Николай в испуге замахал руками.
– Нет, что ты, не надо!!!
– Зассал, – удовлетворённо заметила Бестия, – а напрасно. Нечего было бояться, ничего бы ты там не увидел. Нет у нас первичных половых, а вторичных – там паче.
– Я не это имел в виду, – смутился Николай.
– А что же?
– Ну, не знаю. Какую-то женскую инициацию, когда девочка-бесёнок кончается и начинается женщина-бесовка. У вас же есть что-то подобное?
Бестия презрительно дёрнула плечом.
– Зачем? Это людям надо, чтобы кто-то взрослый тряхнул за шиворот и сказал: «Всё, детство закончилось, ты уже не мальчик, ты мужчина; иди работать или воевать». А нам это не нужно, мы сами всё про себя знаем.
– И что ты про себя знаешь? – спросил Николай.
– Что я ещё подросток. По нашим меркам, конечно.
Николай задумчиво почесал бороду.
– А скажи, подросток, после твоего бывшего…
– Мартина?
– Да, его самого. После него у тебя кто-нибудь был?

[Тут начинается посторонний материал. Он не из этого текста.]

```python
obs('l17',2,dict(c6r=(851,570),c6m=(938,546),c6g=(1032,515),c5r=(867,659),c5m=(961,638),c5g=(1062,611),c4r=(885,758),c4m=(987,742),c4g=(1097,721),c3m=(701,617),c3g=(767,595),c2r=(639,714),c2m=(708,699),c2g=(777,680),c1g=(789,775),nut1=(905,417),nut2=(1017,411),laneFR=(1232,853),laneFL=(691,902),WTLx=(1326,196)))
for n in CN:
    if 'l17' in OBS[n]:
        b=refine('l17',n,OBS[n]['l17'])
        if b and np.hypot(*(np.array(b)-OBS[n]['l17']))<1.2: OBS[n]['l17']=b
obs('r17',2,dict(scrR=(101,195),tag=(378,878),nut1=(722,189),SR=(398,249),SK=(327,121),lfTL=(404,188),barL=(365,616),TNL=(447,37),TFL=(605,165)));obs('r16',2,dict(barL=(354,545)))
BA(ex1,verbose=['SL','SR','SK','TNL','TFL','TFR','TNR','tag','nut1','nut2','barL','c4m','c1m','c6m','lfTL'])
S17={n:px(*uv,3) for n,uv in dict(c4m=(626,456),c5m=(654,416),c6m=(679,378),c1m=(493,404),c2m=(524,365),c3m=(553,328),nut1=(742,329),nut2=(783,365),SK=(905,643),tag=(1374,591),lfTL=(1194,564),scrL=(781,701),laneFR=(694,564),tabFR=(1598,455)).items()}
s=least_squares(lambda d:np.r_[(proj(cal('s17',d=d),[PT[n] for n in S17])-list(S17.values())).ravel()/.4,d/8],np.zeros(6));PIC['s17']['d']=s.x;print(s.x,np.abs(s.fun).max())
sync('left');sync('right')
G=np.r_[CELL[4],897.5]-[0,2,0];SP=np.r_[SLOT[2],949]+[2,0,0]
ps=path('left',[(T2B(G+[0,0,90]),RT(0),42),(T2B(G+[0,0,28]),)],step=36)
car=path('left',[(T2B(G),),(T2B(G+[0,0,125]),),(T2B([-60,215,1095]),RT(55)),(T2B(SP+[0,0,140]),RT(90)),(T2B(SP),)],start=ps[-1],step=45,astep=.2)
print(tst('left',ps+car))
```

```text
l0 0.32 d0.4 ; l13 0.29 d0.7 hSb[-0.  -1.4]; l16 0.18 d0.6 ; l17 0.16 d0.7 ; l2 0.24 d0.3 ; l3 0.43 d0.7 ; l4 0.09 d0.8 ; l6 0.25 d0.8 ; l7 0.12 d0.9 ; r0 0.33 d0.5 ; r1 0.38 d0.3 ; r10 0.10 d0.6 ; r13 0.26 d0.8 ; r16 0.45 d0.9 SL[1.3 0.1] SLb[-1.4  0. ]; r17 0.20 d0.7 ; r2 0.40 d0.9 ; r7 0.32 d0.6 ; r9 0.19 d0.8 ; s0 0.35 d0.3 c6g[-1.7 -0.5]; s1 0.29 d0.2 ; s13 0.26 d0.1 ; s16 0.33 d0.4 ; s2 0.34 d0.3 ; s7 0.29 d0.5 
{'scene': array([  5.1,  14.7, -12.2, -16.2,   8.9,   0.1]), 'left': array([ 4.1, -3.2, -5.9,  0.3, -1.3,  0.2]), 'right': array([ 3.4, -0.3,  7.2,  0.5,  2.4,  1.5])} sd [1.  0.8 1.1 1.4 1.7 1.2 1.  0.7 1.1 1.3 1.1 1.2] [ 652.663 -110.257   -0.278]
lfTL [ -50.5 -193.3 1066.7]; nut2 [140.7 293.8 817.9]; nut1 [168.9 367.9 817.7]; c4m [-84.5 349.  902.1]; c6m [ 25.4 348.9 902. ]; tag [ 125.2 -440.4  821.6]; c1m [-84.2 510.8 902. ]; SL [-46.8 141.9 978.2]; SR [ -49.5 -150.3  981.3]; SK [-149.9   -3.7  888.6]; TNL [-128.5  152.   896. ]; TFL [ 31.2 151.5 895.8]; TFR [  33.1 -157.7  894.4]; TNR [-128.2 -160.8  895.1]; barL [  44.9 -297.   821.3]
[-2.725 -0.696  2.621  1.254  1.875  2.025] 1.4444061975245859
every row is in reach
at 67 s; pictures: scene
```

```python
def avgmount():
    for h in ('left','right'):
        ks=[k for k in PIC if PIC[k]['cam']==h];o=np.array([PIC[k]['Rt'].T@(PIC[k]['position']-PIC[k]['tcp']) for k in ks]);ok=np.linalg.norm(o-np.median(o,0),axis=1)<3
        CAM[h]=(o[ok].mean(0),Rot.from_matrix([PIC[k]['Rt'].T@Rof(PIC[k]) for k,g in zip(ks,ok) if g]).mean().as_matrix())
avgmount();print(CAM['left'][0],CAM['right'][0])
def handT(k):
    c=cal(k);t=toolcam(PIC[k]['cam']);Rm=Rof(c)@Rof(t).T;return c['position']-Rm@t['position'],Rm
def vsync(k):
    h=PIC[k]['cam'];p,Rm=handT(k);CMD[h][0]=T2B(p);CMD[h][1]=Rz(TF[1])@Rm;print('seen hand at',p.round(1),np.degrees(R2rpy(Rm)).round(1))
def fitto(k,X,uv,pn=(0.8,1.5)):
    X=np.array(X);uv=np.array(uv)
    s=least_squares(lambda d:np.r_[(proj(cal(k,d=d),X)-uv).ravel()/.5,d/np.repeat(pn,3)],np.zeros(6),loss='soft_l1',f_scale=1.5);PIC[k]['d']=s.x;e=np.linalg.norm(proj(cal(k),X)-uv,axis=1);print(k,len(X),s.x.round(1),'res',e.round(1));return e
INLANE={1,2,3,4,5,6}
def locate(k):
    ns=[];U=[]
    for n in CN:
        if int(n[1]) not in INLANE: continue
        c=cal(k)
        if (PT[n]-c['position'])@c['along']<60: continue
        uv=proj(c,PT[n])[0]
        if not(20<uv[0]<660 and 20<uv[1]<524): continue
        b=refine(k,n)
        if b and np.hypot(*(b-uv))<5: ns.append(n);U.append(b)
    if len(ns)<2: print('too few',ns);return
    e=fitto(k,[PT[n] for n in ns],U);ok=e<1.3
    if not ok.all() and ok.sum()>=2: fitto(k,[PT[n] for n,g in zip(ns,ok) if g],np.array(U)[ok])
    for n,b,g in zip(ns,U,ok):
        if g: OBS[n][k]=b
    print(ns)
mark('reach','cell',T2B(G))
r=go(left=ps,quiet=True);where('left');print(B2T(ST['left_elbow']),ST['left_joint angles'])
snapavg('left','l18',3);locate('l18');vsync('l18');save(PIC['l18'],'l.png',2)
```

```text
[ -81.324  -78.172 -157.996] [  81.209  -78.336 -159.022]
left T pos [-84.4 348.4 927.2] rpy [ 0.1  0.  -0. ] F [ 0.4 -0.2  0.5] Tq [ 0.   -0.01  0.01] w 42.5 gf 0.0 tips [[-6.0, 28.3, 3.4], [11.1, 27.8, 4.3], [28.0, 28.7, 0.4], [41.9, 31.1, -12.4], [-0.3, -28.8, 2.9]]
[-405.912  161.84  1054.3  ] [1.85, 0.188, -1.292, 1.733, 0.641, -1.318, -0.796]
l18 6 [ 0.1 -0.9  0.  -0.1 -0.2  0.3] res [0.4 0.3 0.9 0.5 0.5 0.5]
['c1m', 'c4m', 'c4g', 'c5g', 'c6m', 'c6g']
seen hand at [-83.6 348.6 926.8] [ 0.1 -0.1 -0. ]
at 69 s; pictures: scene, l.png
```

– Барышням таких вопросов не задают!
– А серьёзно?
Чертовка нахмурилась.
– Почему ты об этом спрашиваешь?
– А сама не догадываешься? Сложи два и два, построй логическую цепочку. Тридцатые годы – Хайдеггер – ты – прорыв хтони. А теперь: наше время – я – ты – прорыв хтони. Похоже?
7
Чертовка соскочила с подлокотника и возмущенно уставилась на Николая.
– Ты на что намекаешь, патлатый?! Хочешь сказать, что я тут как-то замешана? Да я по жизни пацифистка, мне война как крест в горле! Это ты – солдат Светлого воинства, а я – мирный обыватель, мирняк, как у вас говорят. Мне разборки Князей глубоко фиолетовы, я могла бы и дальше с тобой дружить, если бы ты был, как я, гражданским. Но ты же солдафон, ты сам всё порушишь, сам со мной порвёшь. И ты же меня ещё в чём-то обвиняешь!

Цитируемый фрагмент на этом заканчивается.